Since returning to the public market in 2009 the company has risen in value by 63%. But its strategy for further growth is stalled, because its strategy does not scale the way transactions and computer-generated data scale.
CEO Tim Armstrong has been investing profits from the company’s old dial-up business in Internet content sites. The first such site was the Huffington Post, bought for $315 million. Critics called that site “clickbait,” in that it took stories from others, dressed them up a little, added discussion threads, and push for clicks on the result. It was able to get more traffic on major news stories than the companies that originally posted the stories, without spending the time and money needed to generate real news.
This has been successful for HuffPo, but it’s an easy trick, and lots of other sites now do the same thing better. Clickbait has also been used to generate traffic for advertising, but it may no longer be a growth business.
Since Armstrong took it over, AOL, Inc. (NYSE:AOL) profit has been shrinking. It had gross profit of $944 million in 2010, and $604 million in 2012. That’s more important than the net income line, which was negative in 2010 but $1 billion in 2012. Looking at organic profits on a quarterly basis, you have $35.7 million in the December quarter of 2012, $25.9 million in the March quarter of 2013, and $28.7 million for the June quarter.
The stock had been on the rise recently due to the pending acquisition of Adap.tv, for $405 million. Adap.Tv is a video advertising company, and Armstrong says he’ll plug it in alongside the rest of his ad network in hopes of gaining more revenue from his own sites and a taste of others’. Early returns on the format were positive. That’s hopeful.

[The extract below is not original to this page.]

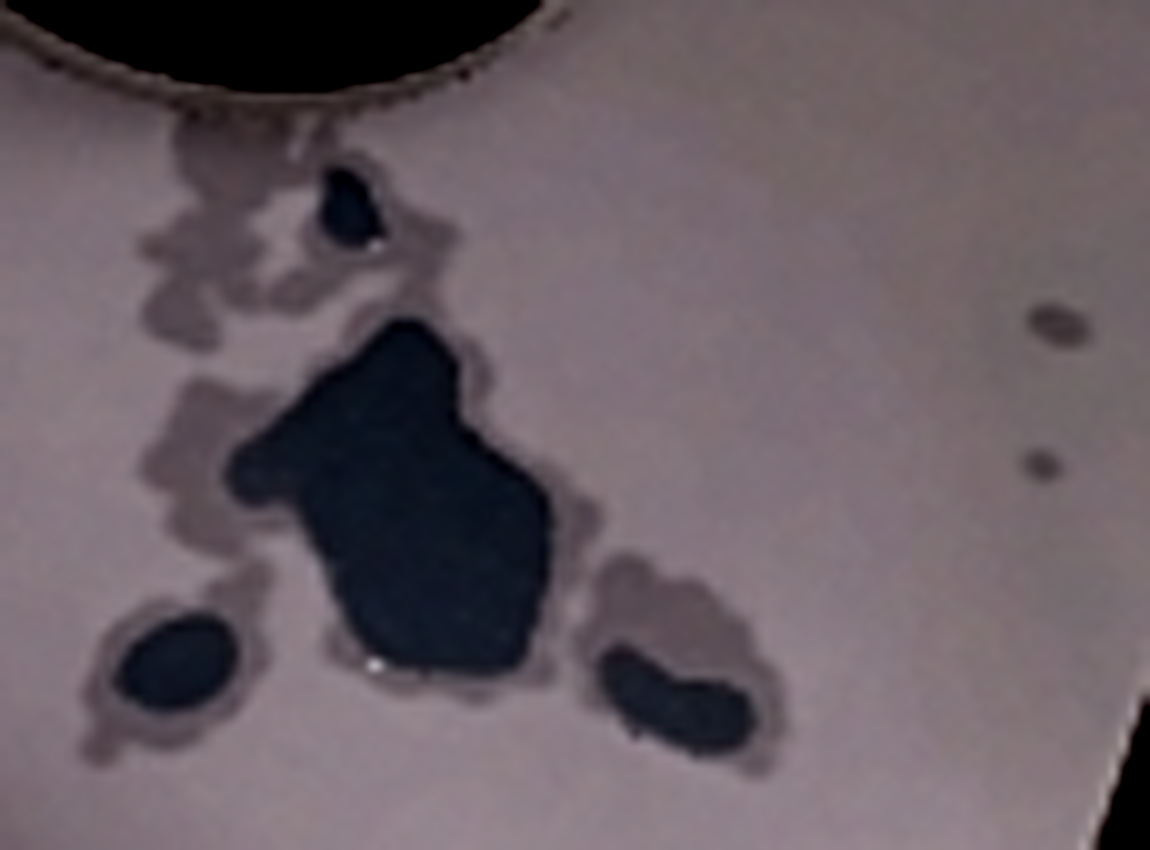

Armstrong’s biggest idea was Patch, a network of local news sites sharing a common inftrastructure and look. He co-founded the company in 2007 and it was sold to AOL, Inc. (NYSE:AOL) soon after he joined. The idea was to “hire” writers in local markets who would generate their own traffic, with AOL acting as a back-end for ads. Trouble was, the sites were generic, their quality differed wildly, and AOL’s back-end only generated run-of-network ads, rather than the high cost-per-thousand local news requires in order to make back its costs.
AOL’s recent decision to close about one-third of its Patch sites could make the group it’s part of marginally profitable. Four years after returning to the public market, the dial-up division remains the only profitable patch at AOL, Inc. (NYSE:AOL), and there’s little hope of that changing, not in a way that will benefit shareholders.
IACI: The Internet Conglomerate
Another company doing a lot of things right is IAC/InterActiveCorp (NASDAQ:IACI). Their strategy is different from that of Priceline.com Inc (NASDAQ:PCLN), but still valid.
Rather than focus on a single niche, IAC/InterActiveCorp (NASDAQ:IACI) has bought, and sold, a wide variety of stand-alone Internet businesses, expanding its portfolio of profitable businesses and dumping what it considers garbage.